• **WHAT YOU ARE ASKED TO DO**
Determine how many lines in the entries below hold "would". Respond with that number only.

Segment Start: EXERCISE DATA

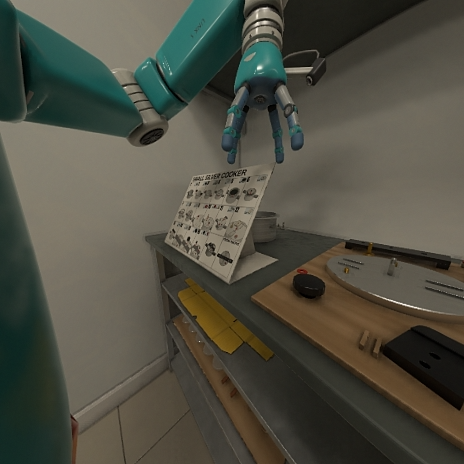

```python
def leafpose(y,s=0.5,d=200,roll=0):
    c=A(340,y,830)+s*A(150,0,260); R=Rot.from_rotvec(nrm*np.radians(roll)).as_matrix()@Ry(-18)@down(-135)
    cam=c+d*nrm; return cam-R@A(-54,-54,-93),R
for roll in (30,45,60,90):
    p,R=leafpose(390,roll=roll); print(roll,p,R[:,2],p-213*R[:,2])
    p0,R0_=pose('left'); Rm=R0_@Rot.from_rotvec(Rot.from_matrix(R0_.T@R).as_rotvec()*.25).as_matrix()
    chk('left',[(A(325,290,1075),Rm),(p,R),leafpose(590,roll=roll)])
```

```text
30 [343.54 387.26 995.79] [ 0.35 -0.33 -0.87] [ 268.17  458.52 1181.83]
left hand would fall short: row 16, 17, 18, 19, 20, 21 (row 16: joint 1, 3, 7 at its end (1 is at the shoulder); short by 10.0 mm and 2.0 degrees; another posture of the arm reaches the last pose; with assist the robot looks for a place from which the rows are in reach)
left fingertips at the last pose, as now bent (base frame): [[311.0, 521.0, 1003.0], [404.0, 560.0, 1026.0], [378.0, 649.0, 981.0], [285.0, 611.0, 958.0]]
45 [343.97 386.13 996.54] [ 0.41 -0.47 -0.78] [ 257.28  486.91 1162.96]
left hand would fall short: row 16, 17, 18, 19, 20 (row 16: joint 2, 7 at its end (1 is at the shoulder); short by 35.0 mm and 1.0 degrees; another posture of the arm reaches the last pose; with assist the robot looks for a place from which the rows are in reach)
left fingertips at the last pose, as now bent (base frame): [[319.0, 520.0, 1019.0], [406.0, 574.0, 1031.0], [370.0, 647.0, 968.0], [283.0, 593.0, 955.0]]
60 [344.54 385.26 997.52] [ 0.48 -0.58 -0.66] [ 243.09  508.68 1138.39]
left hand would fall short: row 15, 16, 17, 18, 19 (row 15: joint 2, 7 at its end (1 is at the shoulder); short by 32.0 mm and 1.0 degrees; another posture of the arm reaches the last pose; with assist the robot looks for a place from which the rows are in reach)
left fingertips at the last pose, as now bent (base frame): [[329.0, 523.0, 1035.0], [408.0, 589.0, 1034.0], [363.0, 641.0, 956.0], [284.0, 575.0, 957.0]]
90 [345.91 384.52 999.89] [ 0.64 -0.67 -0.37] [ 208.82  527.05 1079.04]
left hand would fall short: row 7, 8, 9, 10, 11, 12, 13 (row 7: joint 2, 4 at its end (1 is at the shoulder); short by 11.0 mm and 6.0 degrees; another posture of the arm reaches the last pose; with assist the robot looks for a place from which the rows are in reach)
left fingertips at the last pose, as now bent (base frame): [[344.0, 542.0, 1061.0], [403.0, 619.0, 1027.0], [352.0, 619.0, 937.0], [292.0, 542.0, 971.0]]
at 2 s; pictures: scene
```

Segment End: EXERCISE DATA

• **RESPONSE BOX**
4